Australia, meanwhile, is betting everything on PsiQuantum, investing $620 million to develop a fault-tolerant device in Brisbane. Canada, where D-Wave and Xanadu are headquartered, has its own national strategy. Even Saudi Arabia has invested $6.4 billion in advanced tech R&D, betting that quantum will be a cornerstone of its post-oil economy.
And India? Well, we have the National Quantum Mission (NQM), approved in 2023 and running through 2030–31 with a budget of ₹6,003.65 crore to focus on building intermediate‑scale quantum computers with 50–1000 qubits, developing secure quantum communication networks, and supporting satellite‑based quantum key distribution. The impetus is right, but as we saw with our National AI mission, it’s great on paper, but falters on the ground.
Beyond the Hype: From Qubits to Quarters:
The global industry has wisely moved beyond the “qubit count” arms race. A thousand noisy, error-prone qubits are as valuable for quantum computing as a tennis ball. So, the new scale is usefulness: is this machine able to produce real work, more quickly, at less cost, than a classical computer?

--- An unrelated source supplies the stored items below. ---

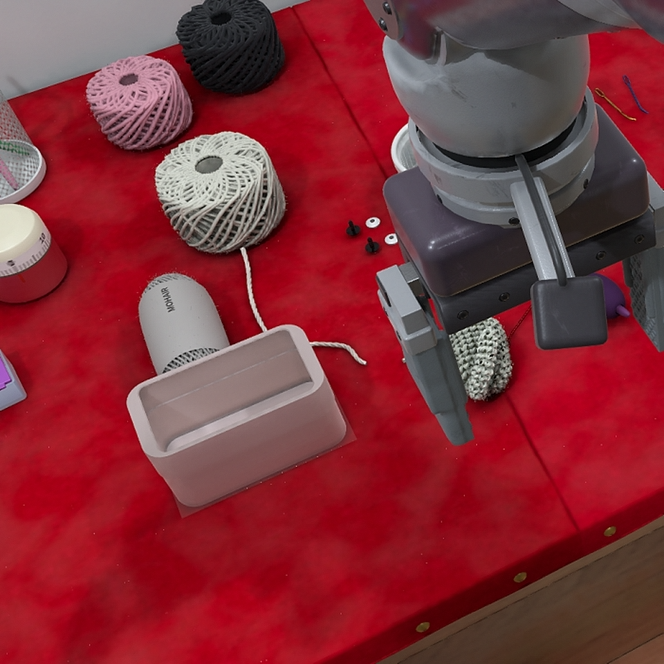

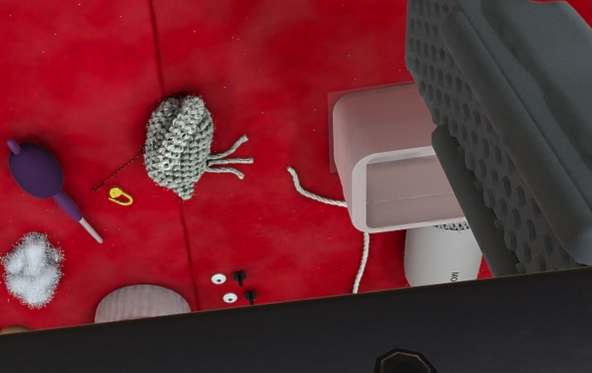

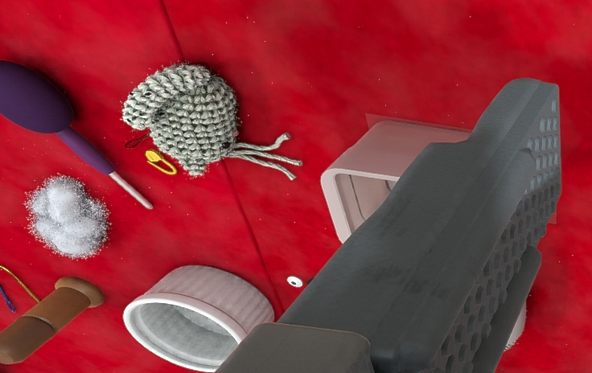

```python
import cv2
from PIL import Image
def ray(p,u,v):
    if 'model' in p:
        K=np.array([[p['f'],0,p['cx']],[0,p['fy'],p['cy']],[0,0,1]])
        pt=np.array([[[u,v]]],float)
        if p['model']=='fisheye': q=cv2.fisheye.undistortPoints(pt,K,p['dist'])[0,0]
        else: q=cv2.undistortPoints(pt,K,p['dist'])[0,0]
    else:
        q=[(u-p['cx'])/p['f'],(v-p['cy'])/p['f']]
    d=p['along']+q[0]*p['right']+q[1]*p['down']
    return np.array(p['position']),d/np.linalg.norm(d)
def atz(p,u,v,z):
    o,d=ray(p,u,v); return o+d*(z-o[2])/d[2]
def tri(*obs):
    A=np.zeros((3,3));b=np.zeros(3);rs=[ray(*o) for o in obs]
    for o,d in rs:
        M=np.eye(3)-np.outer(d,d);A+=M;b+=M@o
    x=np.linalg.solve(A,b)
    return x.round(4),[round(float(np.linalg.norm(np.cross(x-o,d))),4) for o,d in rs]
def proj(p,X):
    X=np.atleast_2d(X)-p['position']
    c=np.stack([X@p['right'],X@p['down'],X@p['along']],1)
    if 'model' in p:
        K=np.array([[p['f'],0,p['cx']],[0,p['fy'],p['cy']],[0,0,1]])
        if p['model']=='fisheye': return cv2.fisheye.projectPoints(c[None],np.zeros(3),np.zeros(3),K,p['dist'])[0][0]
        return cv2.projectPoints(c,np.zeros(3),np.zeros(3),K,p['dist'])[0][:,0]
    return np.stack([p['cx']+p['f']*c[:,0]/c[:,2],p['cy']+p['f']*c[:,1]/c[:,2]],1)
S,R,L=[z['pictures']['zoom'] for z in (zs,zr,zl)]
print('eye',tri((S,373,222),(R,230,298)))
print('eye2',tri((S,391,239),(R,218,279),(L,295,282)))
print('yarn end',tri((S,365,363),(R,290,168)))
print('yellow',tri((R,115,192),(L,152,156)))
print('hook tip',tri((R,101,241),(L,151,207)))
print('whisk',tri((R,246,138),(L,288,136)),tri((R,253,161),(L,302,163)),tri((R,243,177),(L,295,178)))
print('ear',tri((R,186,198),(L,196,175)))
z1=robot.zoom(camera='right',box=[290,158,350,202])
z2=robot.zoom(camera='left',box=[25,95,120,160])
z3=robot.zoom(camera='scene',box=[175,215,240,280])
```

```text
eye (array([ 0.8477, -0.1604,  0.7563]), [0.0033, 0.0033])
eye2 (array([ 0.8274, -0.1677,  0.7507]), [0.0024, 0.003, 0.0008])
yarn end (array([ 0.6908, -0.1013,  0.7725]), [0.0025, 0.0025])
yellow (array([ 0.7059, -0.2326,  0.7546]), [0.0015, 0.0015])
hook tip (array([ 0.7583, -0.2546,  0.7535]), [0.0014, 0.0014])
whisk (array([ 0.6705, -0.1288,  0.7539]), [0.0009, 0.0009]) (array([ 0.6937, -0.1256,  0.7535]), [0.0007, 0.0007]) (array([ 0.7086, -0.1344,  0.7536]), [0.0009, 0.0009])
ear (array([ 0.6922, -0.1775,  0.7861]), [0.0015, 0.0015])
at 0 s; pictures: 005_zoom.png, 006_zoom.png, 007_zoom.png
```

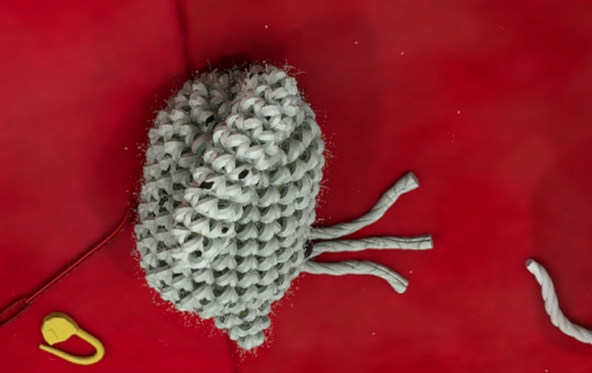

And the answer is increasingly yes. In early 2025, scientists applied a quantum-hybrid approach to identify drug candidates for the KRAS cancer protein, a target once considered “undruggable.” The molecules were then validated in the lab. That was not a simulation; it was a finding.
In the world of finance, Intesa Sanpaolo is applying IBM’s quantum tools to try to detect fraudulent transactions. Ford Otosan aims to halve its vehicle scheduling time using a quantum annealer. The Port of Los Angeles, as well as others such as Rotterdam and Hamburg, has a quantum-engine-optimised crane system in the hopes of saving millions of dollars a year. These aren’t futuristic promises; they’re 2025 ROI statements.
Meanwhile, Quantum‑as‑a‑Service is fuelling pragmatic enthusiasm. Platforms like AWS Braket and Azure Quantum let developers tap IonQ, Rigetti, QuEra, and more – democratising access and spawning a new breed of quantum developers who treat the arcane science as a business tool.

The Talent Shortage
For all its promise, the ‘quantum’ industry has a glaring Achilles’ heel: people. The global supply of quantum workers is less than half of what is needed, and most quantum job postings go unfilled. It’s not just a recruiting problem; it’s a choke point that could grind the entire revolution to a halt.
The solution? A massive, coordinated response in education. The U.S. National Science Foundation is expanding its quantum traineeships, the EU is investing in its Quantum Skills Academy, and companies like IBM are providing free access to its Qiskit textbook, which over 450,000 learners have already used. But it’s a race against time. You can have the best hardware in the world, but without the minds to program it, a quantum computer is just a costly paperweight.

So, who’s winning the big quantum poker game in 2025? The U.S. holds a strong hand with its combination of private innovation and public funding. China is the disciplined counter-player, placing a big bet on a long-term, state-led approach. Europe is the brainy underdog with deep know-how but limited commercialisation. And the startups? Well, they’re the wild cards, who could either fold or take the pot.
But here’s the twist: this is not a zero-sum game. As we have seen in the field of artificial intelligence, the ultimate winner will not be a single company or country, but humanity at large. The challenges that quantum computers can tackle – climate change, disease, global logistics – are too significant for a single organisation. The real triumph will be when this arcane science escapes the laboratory and begins to transform our world, one qubit at a time.
Until then, the game is on, the stakes are astronomical, and this is just the beginning for the players. Place your bets. But place them wisely.